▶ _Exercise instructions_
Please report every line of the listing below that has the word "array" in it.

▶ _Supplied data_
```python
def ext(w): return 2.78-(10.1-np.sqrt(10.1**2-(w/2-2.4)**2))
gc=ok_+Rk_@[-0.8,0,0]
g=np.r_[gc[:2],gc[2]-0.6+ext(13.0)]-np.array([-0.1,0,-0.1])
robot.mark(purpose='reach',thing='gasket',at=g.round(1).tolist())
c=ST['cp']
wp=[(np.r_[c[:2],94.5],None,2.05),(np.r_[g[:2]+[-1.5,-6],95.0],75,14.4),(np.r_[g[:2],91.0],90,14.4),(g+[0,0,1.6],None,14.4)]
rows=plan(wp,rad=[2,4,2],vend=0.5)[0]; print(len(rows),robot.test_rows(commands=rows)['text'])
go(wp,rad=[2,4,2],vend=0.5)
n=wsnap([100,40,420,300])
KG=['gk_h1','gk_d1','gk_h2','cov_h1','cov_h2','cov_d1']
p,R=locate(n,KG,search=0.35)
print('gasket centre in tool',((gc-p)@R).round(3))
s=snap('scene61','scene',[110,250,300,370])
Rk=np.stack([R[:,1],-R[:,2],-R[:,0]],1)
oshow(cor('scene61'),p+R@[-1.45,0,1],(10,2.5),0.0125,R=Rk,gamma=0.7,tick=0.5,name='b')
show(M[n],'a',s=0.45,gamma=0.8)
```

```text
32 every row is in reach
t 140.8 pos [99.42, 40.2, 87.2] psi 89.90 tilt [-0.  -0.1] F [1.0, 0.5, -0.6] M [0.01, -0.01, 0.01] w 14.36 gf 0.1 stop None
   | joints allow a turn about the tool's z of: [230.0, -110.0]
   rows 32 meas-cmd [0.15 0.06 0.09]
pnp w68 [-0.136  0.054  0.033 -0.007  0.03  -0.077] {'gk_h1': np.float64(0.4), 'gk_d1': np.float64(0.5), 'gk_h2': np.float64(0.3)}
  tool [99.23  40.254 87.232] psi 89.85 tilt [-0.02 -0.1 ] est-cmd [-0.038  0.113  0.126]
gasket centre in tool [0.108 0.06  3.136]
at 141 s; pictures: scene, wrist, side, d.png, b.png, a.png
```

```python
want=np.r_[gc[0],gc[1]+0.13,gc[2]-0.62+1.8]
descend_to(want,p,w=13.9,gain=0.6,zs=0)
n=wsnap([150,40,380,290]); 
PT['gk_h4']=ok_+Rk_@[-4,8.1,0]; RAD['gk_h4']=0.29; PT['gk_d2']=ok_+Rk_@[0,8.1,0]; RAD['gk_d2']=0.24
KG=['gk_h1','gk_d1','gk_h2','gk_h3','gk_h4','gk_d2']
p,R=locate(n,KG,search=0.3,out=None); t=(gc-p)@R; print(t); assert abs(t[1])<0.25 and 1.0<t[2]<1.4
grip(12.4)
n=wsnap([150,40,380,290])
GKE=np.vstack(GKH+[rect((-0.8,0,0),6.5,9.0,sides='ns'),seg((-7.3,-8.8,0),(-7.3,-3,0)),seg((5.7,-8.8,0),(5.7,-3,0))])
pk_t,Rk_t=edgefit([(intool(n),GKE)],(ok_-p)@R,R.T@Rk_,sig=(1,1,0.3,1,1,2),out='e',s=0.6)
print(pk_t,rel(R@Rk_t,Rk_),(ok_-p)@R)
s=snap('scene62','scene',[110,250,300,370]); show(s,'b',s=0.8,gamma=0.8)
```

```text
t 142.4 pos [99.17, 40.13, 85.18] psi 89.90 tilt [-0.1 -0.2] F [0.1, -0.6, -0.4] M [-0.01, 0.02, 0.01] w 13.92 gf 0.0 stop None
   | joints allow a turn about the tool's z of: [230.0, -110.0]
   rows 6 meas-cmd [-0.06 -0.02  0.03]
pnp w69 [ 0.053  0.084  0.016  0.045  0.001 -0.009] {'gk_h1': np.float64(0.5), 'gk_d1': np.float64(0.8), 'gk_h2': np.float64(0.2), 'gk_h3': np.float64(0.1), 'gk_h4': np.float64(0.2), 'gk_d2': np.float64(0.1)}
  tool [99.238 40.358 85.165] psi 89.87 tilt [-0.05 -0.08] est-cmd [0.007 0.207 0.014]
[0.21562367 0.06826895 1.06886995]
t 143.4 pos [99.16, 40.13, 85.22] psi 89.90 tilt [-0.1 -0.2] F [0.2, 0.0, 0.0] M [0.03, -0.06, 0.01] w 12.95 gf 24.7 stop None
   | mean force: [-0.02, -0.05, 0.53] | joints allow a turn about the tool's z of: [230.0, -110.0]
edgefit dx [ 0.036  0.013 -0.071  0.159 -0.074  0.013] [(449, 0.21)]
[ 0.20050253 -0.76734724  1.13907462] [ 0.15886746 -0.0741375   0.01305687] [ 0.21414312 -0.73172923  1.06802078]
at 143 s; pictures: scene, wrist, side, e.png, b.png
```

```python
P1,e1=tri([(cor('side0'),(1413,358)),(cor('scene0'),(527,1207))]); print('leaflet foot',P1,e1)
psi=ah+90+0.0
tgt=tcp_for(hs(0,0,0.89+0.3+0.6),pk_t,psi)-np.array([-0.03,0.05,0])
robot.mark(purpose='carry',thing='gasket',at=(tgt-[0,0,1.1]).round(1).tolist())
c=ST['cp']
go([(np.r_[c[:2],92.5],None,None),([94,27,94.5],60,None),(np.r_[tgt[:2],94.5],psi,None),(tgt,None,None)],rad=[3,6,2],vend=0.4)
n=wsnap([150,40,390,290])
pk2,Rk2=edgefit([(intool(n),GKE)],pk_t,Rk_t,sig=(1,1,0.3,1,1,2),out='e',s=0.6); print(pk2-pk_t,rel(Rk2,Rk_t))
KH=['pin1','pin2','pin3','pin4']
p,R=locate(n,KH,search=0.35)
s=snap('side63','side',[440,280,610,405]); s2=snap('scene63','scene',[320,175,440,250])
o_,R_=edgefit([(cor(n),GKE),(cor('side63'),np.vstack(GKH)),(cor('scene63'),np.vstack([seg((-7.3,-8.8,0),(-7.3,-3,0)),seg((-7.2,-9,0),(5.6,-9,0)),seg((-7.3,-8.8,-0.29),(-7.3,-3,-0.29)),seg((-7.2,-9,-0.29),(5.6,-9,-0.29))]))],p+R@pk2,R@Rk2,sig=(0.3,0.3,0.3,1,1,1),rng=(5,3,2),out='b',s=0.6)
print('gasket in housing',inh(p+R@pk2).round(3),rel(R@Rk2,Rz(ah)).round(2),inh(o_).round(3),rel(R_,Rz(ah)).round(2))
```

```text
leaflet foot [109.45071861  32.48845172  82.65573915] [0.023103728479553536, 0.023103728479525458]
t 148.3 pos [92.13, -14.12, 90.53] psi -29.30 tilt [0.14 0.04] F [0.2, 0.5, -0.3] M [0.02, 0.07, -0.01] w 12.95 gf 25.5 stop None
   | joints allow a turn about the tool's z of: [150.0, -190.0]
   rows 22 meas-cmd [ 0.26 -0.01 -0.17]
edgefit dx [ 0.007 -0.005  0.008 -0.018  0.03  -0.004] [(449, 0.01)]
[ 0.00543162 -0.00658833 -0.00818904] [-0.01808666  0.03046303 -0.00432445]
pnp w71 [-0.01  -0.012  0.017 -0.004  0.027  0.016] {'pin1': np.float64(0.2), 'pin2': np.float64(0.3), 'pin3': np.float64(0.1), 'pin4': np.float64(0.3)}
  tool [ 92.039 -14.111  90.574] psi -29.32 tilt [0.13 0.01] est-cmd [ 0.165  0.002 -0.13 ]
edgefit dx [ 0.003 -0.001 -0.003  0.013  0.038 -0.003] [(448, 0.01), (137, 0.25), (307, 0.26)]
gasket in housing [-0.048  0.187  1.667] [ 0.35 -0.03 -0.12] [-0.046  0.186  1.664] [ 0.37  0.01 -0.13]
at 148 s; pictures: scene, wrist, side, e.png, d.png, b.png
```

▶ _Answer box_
g=np.r_[gc[:2],gc[2]-0.6+ext(13.0)]-np.array([-0.1,0,-0.1])
tgt=tcp_for(hs(0,0,0.89+0.3+0.6),pk_t,psi)-np.array([-0.03,0.05,0])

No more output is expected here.